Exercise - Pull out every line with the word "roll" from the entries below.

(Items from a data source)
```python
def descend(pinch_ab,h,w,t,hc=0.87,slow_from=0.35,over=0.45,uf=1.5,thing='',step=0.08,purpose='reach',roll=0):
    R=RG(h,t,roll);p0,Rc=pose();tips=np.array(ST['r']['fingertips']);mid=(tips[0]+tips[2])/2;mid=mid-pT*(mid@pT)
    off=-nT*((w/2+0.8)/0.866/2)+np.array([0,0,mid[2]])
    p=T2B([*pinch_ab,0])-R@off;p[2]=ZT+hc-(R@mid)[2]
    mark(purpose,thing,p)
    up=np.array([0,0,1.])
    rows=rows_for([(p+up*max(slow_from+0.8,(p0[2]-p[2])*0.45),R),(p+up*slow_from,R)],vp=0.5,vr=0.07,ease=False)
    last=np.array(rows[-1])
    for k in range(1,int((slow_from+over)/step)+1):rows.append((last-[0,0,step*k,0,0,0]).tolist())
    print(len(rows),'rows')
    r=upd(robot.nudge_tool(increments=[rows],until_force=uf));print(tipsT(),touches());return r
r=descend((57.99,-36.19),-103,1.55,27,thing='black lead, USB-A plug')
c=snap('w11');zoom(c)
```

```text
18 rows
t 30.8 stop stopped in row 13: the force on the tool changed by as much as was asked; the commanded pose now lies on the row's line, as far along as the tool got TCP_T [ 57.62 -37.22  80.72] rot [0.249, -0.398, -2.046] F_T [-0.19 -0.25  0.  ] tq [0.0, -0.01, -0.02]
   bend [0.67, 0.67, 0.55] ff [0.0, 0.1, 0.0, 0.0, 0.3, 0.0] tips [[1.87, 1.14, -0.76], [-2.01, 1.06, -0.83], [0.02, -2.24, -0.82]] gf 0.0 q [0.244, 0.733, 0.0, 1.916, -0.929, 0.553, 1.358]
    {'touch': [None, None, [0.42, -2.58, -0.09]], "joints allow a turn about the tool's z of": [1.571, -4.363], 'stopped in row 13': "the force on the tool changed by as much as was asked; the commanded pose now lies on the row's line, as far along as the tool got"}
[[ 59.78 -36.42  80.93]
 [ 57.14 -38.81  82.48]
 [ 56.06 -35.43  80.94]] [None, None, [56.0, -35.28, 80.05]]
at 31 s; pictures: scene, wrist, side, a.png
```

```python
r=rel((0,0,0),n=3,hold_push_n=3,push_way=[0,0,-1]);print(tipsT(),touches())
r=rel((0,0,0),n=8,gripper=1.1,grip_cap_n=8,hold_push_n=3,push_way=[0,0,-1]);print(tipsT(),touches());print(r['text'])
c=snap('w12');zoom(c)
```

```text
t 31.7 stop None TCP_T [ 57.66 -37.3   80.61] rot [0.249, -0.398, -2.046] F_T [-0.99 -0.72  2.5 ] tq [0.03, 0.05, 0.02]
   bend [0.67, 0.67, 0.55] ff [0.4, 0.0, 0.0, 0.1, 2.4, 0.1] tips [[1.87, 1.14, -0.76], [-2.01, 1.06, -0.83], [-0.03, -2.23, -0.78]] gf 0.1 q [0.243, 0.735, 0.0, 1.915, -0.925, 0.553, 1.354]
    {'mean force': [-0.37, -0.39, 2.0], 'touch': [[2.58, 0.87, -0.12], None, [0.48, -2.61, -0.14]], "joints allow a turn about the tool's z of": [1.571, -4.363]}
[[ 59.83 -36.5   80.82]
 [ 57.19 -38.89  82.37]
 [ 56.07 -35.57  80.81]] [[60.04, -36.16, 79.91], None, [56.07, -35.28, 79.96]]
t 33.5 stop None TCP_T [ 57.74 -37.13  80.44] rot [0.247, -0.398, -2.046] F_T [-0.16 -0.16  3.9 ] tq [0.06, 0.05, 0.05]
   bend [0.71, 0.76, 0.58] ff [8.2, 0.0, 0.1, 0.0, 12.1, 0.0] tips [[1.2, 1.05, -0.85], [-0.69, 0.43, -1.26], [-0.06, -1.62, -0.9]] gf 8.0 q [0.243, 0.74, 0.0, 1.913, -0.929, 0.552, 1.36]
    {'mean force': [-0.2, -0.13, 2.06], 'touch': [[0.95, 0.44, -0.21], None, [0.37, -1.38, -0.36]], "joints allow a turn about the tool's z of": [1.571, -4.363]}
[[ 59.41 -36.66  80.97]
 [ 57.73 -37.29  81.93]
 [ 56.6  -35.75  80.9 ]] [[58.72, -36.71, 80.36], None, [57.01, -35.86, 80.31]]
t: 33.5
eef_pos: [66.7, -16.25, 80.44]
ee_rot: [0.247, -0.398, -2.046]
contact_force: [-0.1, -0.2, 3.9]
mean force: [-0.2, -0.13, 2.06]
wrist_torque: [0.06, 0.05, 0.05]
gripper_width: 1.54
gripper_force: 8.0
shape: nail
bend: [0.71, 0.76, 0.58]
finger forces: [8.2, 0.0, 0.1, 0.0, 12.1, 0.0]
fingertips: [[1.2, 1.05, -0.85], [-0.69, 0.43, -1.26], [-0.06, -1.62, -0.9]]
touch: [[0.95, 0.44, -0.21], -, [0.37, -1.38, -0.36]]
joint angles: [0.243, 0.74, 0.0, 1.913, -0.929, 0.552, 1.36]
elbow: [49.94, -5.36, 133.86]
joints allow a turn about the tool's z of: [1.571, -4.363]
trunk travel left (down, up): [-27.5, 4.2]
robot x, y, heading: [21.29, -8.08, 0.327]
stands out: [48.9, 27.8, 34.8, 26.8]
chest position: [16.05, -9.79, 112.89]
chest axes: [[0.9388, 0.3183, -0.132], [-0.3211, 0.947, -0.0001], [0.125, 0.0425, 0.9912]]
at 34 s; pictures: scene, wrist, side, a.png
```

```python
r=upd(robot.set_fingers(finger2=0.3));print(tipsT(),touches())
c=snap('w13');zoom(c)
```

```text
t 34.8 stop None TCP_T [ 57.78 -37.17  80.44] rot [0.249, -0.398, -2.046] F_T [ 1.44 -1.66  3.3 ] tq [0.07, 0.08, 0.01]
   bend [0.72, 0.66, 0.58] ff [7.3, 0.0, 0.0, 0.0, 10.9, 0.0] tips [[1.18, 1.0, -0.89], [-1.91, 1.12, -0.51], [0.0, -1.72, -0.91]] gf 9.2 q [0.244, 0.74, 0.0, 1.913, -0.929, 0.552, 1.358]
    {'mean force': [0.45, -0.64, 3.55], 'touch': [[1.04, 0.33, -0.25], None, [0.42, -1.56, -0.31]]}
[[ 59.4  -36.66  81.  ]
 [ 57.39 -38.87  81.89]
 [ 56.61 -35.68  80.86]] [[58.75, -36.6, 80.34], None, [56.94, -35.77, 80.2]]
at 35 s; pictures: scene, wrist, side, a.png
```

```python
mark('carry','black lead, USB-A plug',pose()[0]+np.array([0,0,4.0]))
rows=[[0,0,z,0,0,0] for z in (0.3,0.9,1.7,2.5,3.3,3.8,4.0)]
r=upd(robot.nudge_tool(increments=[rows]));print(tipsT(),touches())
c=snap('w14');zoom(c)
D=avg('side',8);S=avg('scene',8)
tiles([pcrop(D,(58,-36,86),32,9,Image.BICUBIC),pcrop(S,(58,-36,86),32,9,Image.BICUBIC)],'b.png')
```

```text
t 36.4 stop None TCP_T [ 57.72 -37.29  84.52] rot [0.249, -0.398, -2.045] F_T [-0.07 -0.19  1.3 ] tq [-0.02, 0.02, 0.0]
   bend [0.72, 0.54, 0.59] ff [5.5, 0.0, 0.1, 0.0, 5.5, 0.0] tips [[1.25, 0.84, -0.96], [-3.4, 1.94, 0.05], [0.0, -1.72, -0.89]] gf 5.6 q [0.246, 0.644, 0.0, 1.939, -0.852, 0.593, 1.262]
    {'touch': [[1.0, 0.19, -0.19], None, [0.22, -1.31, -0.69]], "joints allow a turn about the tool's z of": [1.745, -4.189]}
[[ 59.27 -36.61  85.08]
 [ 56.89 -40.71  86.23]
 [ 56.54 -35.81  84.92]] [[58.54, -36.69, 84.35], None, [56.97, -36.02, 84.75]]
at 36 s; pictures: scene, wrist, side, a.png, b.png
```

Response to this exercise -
def descend(pinch_ab,h,w,t,hc=0.87,slow_from=0.35,over=0.45,uf=1.5,thing='',step=0.08,purpose='reach',roll=0):
    R=RG(h,t,roll);p0,Rc=pose();tips=np.array(ST['r']['fingertips']);mid=(tips[0]+tips[2])/2;mid=mid-pT*(mid@pT)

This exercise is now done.